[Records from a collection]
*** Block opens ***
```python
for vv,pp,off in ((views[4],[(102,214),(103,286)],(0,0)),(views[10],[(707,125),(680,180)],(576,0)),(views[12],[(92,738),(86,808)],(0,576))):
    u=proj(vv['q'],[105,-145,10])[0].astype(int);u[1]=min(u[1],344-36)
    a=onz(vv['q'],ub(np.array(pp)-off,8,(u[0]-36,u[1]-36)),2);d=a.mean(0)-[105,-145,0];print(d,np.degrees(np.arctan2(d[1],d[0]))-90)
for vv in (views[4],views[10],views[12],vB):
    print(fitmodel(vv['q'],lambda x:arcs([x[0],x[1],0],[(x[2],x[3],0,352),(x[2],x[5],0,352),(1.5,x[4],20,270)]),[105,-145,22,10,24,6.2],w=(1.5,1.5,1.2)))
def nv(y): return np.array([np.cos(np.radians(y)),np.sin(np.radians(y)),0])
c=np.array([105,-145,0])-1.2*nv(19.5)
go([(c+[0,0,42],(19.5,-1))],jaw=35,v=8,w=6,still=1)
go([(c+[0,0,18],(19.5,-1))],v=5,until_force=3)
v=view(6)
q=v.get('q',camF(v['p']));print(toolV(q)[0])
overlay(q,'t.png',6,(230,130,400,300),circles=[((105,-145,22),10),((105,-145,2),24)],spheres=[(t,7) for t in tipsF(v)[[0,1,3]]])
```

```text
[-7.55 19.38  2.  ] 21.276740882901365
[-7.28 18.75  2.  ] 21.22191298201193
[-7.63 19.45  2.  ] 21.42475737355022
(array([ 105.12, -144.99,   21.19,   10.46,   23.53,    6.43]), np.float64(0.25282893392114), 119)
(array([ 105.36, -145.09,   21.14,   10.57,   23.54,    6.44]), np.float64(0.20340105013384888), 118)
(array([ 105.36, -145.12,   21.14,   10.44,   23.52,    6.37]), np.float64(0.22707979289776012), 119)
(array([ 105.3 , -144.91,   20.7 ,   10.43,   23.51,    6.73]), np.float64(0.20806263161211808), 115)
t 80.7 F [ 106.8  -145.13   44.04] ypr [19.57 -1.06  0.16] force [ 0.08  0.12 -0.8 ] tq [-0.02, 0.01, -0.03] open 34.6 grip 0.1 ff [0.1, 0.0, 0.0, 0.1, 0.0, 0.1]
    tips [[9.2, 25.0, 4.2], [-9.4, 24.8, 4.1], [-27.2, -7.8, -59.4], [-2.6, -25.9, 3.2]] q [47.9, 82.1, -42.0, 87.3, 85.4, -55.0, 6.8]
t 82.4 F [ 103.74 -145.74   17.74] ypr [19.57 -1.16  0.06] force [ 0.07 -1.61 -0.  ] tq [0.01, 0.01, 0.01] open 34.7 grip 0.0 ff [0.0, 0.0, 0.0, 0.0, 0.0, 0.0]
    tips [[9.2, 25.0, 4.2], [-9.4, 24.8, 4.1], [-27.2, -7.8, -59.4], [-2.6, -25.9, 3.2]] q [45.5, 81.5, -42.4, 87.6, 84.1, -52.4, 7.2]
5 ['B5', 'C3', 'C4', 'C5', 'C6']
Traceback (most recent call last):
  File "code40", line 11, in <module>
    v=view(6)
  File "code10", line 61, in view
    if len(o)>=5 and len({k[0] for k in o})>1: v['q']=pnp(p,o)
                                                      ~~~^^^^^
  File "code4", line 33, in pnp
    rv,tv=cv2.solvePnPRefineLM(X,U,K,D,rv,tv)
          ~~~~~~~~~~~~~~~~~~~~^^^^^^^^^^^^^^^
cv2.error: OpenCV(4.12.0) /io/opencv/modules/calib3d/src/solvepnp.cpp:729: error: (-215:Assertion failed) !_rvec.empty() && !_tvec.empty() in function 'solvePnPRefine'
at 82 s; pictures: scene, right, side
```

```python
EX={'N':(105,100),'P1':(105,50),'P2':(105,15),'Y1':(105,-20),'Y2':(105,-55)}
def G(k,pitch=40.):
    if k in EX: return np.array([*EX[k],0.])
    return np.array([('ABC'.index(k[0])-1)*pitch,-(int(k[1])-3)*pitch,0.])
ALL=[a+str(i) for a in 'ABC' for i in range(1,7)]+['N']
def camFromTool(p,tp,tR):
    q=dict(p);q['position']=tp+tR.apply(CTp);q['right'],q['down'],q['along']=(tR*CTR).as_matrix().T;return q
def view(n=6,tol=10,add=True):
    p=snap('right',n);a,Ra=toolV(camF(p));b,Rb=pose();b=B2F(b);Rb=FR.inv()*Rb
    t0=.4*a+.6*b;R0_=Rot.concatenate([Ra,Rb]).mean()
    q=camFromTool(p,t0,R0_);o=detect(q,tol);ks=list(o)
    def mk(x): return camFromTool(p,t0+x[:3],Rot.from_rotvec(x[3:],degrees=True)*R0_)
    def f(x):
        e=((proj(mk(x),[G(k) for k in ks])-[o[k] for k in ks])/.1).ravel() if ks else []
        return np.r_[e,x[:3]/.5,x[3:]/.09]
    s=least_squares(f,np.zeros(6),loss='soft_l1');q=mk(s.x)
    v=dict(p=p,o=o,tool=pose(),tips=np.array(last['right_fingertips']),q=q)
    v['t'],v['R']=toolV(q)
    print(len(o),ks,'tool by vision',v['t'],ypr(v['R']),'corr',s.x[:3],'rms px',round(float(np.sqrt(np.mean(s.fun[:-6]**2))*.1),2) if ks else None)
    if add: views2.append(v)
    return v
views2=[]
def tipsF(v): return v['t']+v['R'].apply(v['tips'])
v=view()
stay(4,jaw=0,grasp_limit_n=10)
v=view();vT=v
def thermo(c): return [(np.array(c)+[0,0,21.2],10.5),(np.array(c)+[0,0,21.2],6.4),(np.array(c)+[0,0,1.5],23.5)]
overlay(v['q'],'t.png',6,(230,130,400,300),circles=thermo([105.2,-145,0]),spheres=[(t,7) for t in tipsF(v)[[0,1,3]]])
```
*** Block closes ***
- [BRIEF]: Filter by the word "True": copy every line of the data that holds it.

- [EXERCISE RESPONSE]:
def view(n=6,tol=10,add=True):
    def mk(x): return camFromTool(p,t0+x[:3],Rot.from_rotvec(x[3:],degrees=True)*R0_)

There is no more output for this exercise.